Por: FUNIDES | 19 mayo, 2020

El mundo enfrenta una nueva amenaza para la seguridad alimentaria y nutricional, debido a que la nueva enfermedad generada por el virus zoonótico SARS-CoV-2 (COVID-19), declarada pandemia por la Organización Mundial de la Salud (OMS), está teniendo profundas consecuencias en términos sanitarios, sociales y económicos. La Organización de las Naciones Unidas para la Alimentación y la Agricultura (FAO, por sus siglas en inglés), alerta que ya está generando repercusiones en los sistemas alimentarios del mundo, por la interrupción de la producción agrícola y de las rutas de suministro de alimentos, amenazando a los países más vulnerables con un incremento del hambre y la pobreza (FAO, 2020a).

El reciente Informe Global sobre Crisis Alimentarias 2020[1] (GRFC, por sus siglas en inglés) de la Red de Información de Seguridad Alimentaria (FSIN, por sus siglas en inglés), estima que en este 2020, aumentará considerablemente el número de personas con inseguridad alimentaria y nutricional aguda[2]  (IPC/CH Fase 3 o superior)[3], con respecto a los 135 millones[4] en 55 países (16 por ciento de la población mundial) que ya padecían esta situación en 2019. Esto significa que se encontraban en una situación extrema dentro del espectro del hambre debido a conmociones o crisis preexistentes, que ahora, en el contexto del COVID-19, podría profundizarse aún más y aumentar su grado de vulnerabilidad (FSIN, 2020).

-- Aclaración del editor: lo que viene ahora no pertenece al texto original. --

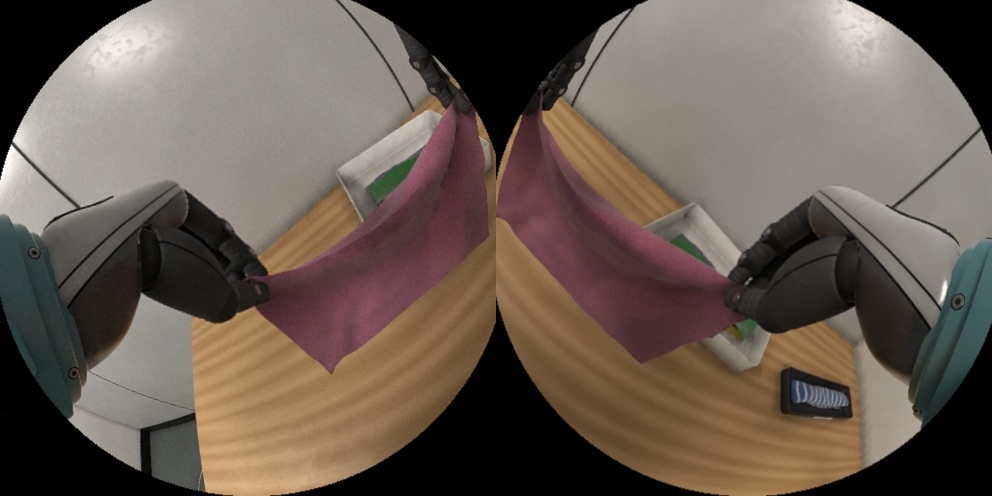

Sin embargo, los efectos de esta pandemia sobre los sistemas alimentarios del mundo en el corto plazo, no debería distraernos de la crisis climática, que permanecerá con nosotros por mucho más tiempo y con impactos catastróficos aún mayores. Según Roubini (2020), los fenómenos climáticos, llevan mucho tiempo dejando a la deriva diversos riesgos socioeconómicos y ambientales, y a medida que se suman los riesgos generados por el COVID-19 a diferentes escalas, podrían desencadenarse consecuencias devastadoras sobre los sistemas alimentarios. La Organización de las Naciones Unidas (ONU) (2020a), advierte que la atención dirigida al combate de la enfermedad, no debe desviar la necesidad de combatir el cambio climático, que, según el informe de la FSIN (2020), fue uno de los factores claves[5] que impulsó a 34 millones de personas a la inseguridad alimentaria en 2019.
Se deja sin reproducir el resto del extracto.